The two become buddies, but there's always a divide between them. "You dream a lot," says Marie. Isa takes it as a compliment, she has enough spare time to check into the origin of the flat at which they're house-sitting; it's the home of a girl who is in a coma after a car crash. Isa makes it her sort of hobby to read the ailing girl's diary, and to visit her in the hospital. In the mean time, Marie sleeps with the no-good Chris (Gregoire Colin), the princeling owner of a local nightclub. He has a profile like Rudolph Valentino, and he knows it, and he loves to flaunt it; Marie falls ruinously in love. Your stomach turns over watching Marie's tough, wary face dissolve into a sheepish smile when he's near. Caring for two women, one dead to the world, the other dead to logic, Isa wins one and loses one.

There's something about these lowlands, this small, fog-shrouded quadrant of the world, that provides the best spiritual movies in Europe. In Lille, the main character in Bresson's Diary of a Country Priest learns that he's dying of cancer ... consumed from the inside-out by his loneliness, and his concern for his parish. Lille is also only about 150 miles from Seraing in Belgium, the domain of the Dardenne brothers, whose angel-free films are all battlegrounds for souls under siege.

On one level, Zonca's film is an acute portrait of the catch-as-catch-can life, and the two squabbling, scrabbling girls might be cousins of Maggie and Hopi in the Hernandez Brothers' Love and Rockets comics.

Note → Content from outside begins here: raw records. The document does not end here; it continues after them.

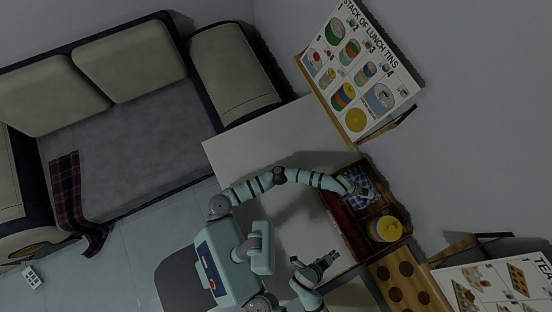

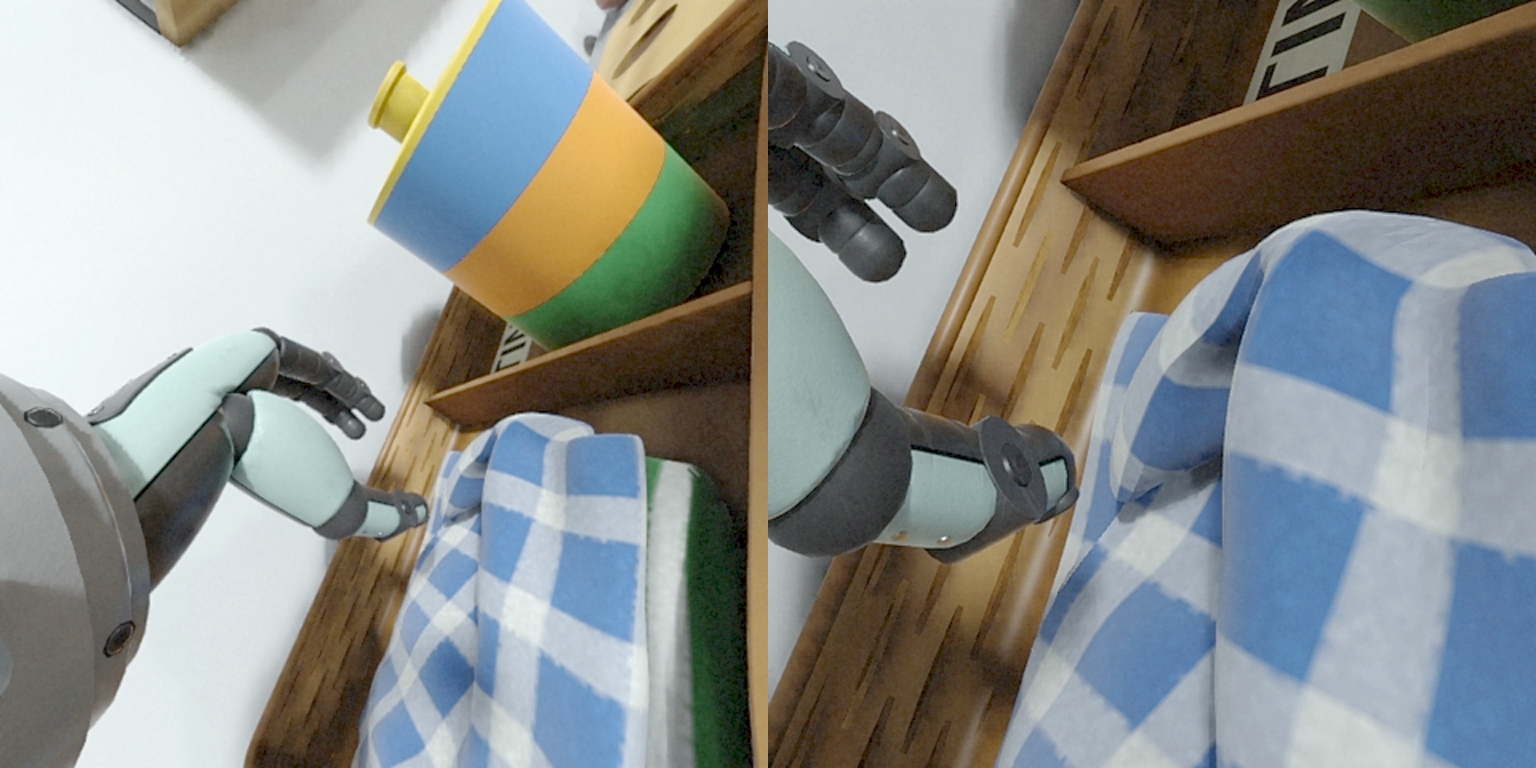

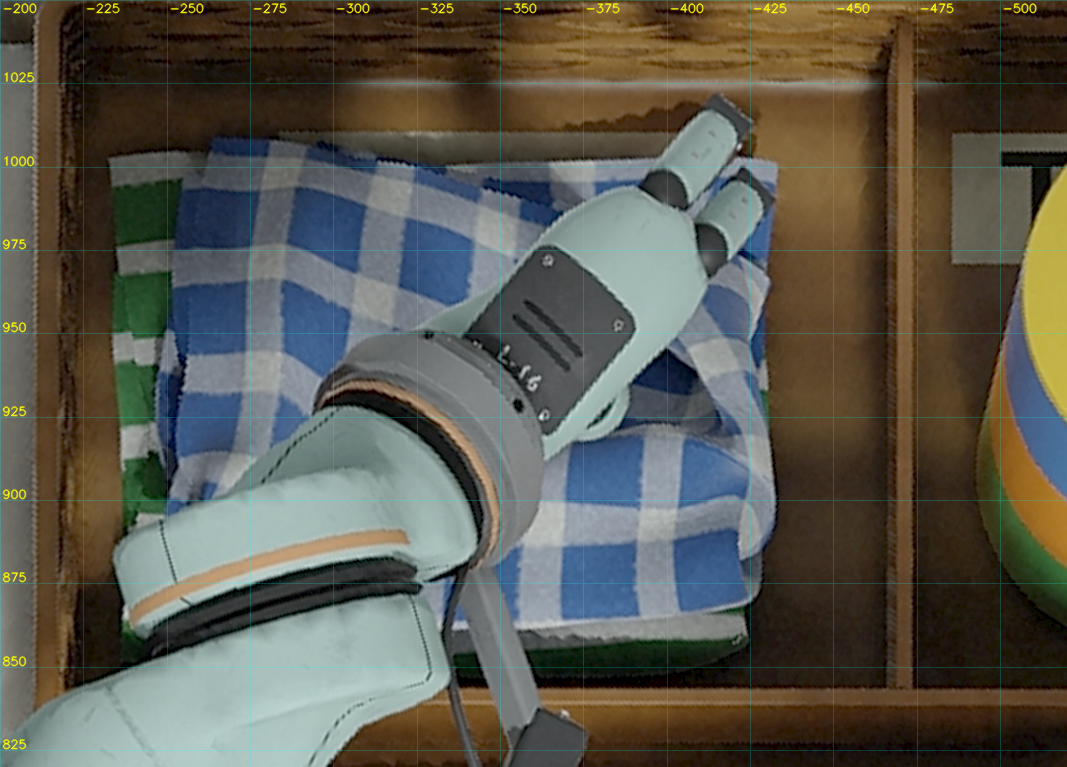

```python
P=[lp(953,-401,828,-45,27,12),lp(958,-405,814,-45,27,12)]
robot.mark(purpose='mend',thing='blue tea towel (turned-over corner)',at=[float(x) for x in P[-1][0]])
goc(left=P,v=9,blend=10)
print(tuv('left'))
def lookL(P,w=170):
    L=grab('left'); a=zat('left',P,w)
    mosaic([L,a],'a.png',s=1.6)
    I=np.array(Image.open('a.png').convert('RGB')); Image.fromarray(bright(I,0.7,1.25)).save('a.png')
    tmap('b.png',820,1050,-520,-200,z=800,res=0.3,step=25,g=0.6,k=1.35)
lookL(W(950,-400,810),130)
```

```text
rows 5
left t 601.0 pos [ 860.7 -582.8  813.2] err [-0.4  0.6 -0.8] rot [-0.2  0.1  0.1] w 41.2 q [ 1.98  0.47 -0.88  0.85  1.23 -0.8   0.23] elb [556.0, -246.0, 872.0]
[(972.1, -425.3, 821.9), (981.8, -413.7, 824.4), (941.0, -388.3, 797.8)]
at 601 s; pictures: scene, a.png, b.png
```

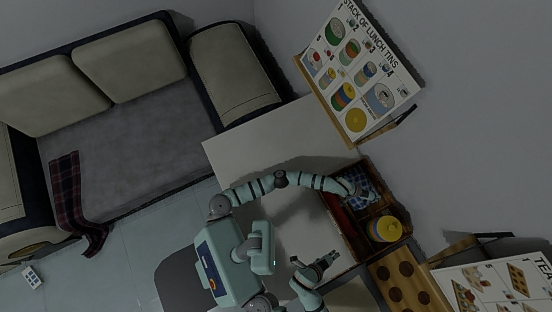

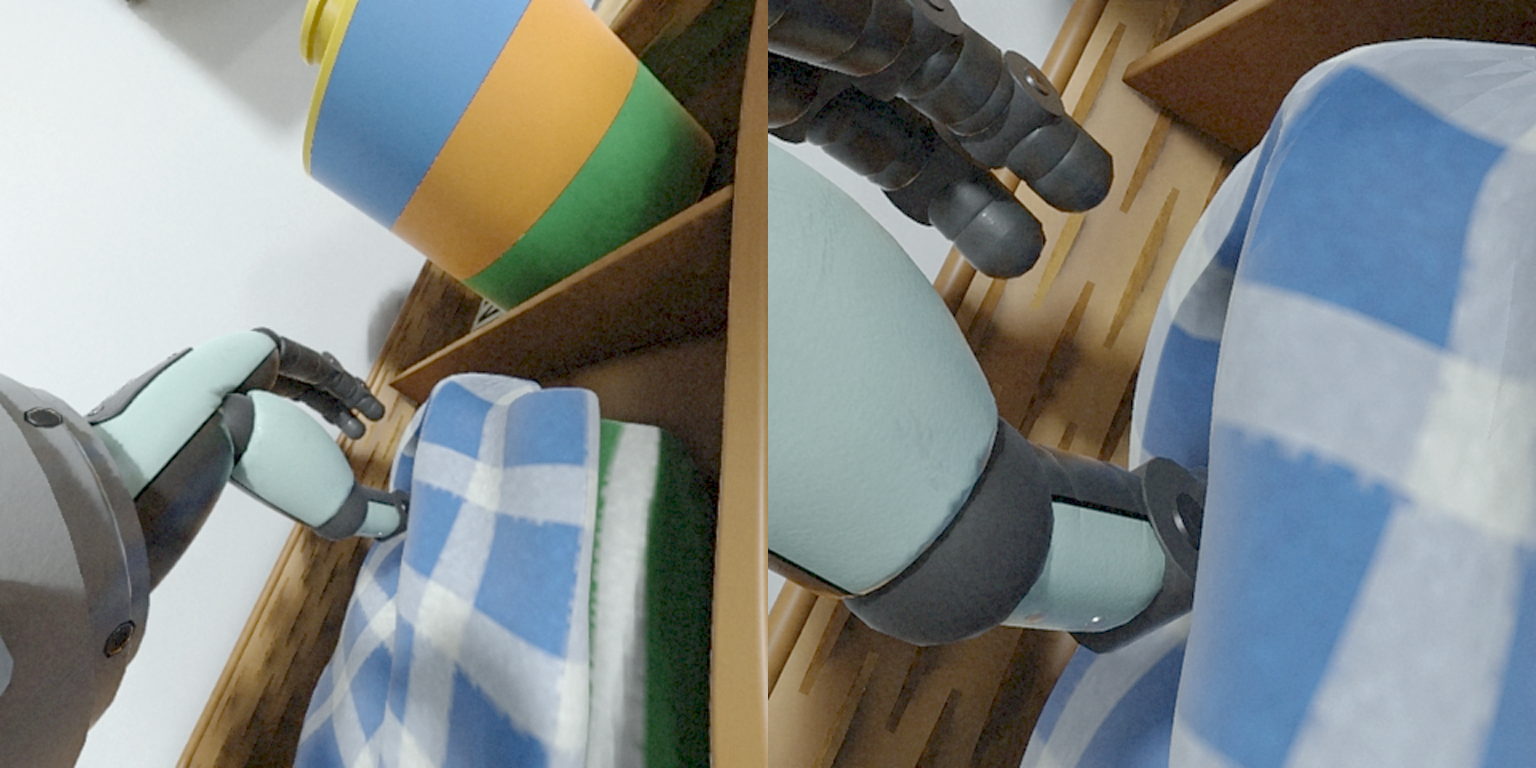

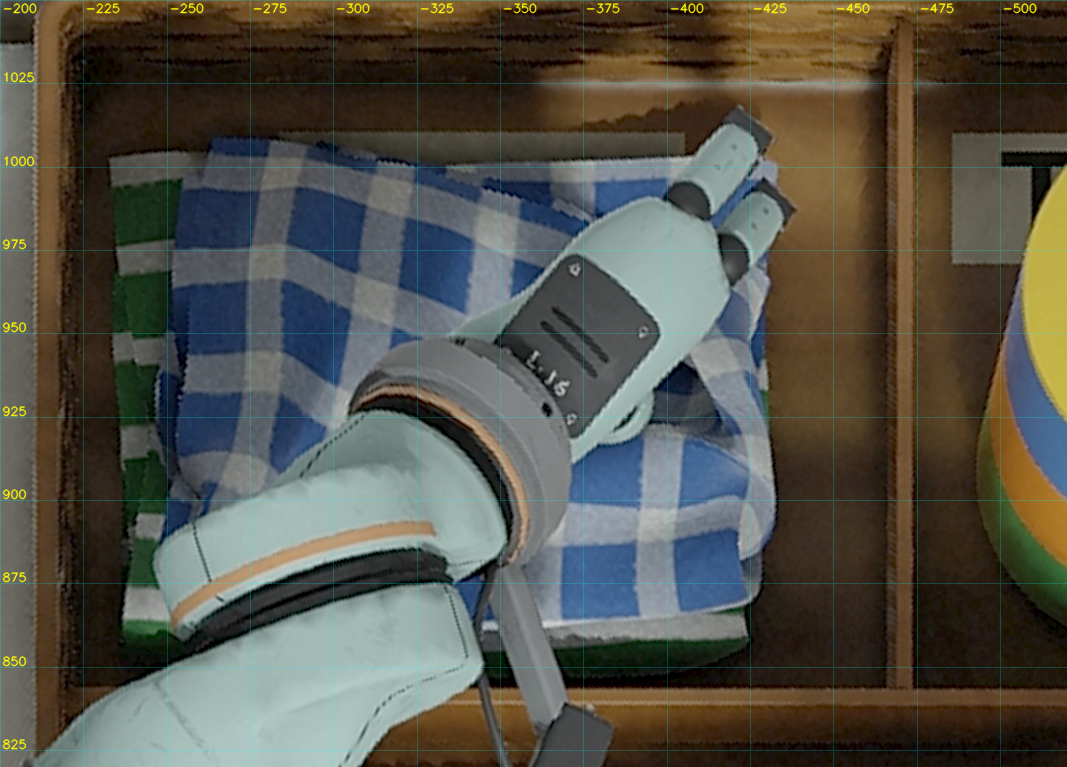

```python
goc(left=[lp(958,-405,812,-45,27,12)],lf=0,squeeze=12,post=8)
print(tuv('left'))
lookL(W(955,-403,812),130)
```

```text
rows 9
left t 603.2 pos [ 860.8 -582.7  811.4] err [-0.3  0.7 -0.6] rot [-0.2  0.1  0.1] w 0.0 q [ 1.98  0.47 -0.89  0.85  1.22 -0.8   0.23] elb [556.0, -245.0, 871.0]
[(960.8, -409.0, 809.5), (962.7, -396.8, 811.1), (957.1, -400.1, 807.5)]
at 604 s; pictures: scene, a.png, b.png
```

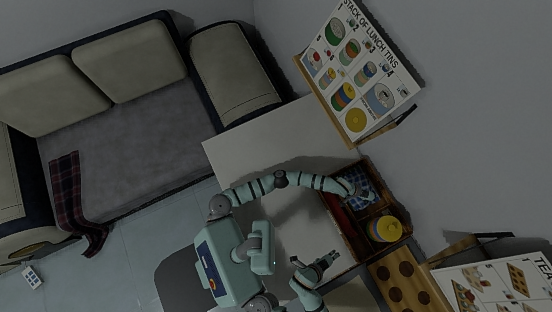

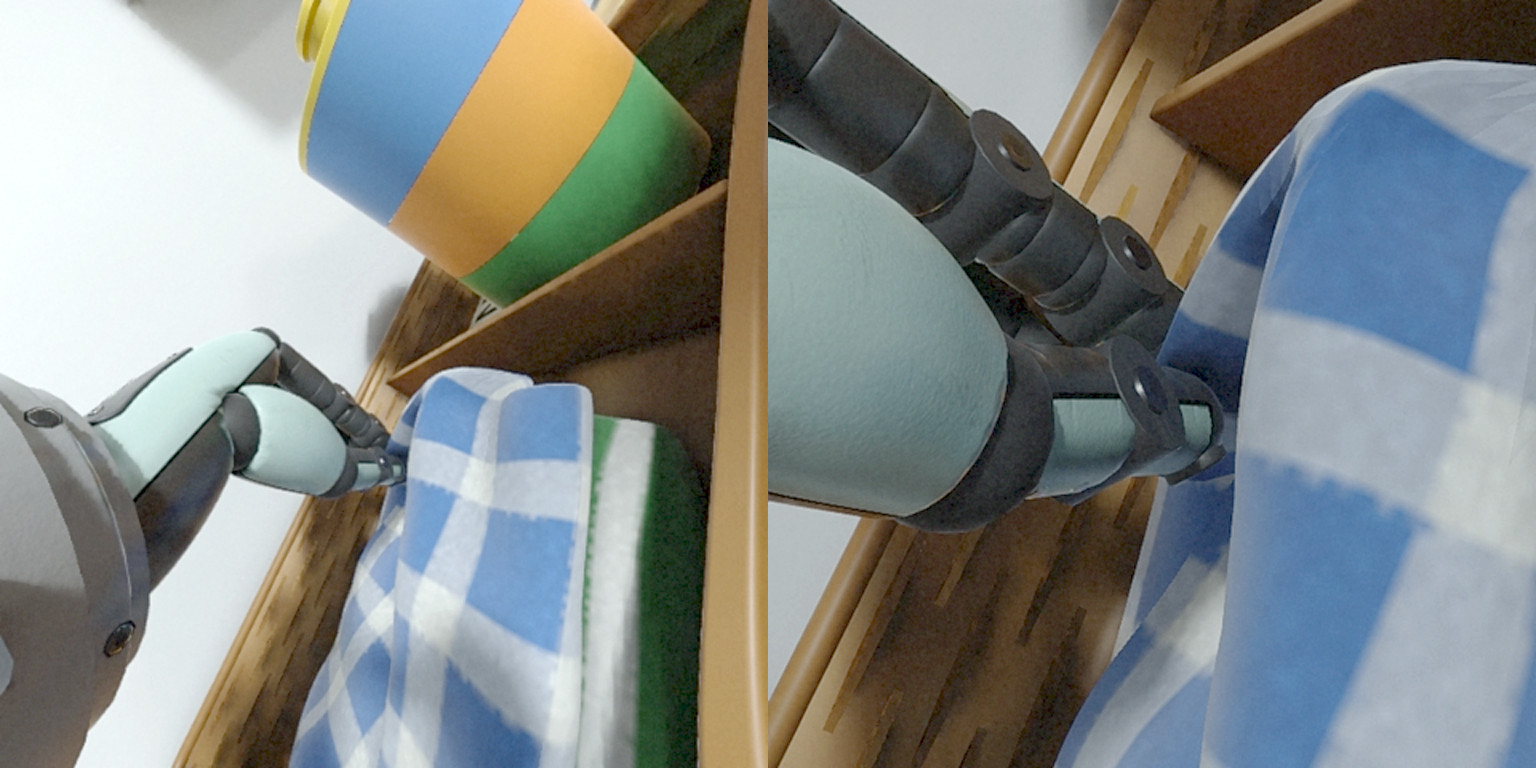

If there is an angelic life --- and these believe it or don't stats say most Americans believe in the winged pests -- they must be unworldly, unfamiliar with humanity and its more selfish urges. Describing the scrubby Isa as an angel might be a euphemism, but as Isa, Bouchez's optimism and generosity reminds us of some people we might have met along the way, people who are in a natural state of grace. Sometimes they've been dirty, alcoholic, ill-read, or even deluded. But they had something in them that was selfless, bigger than life; maybe one definition of "sacred" is those immune to common sense, for better or for worse.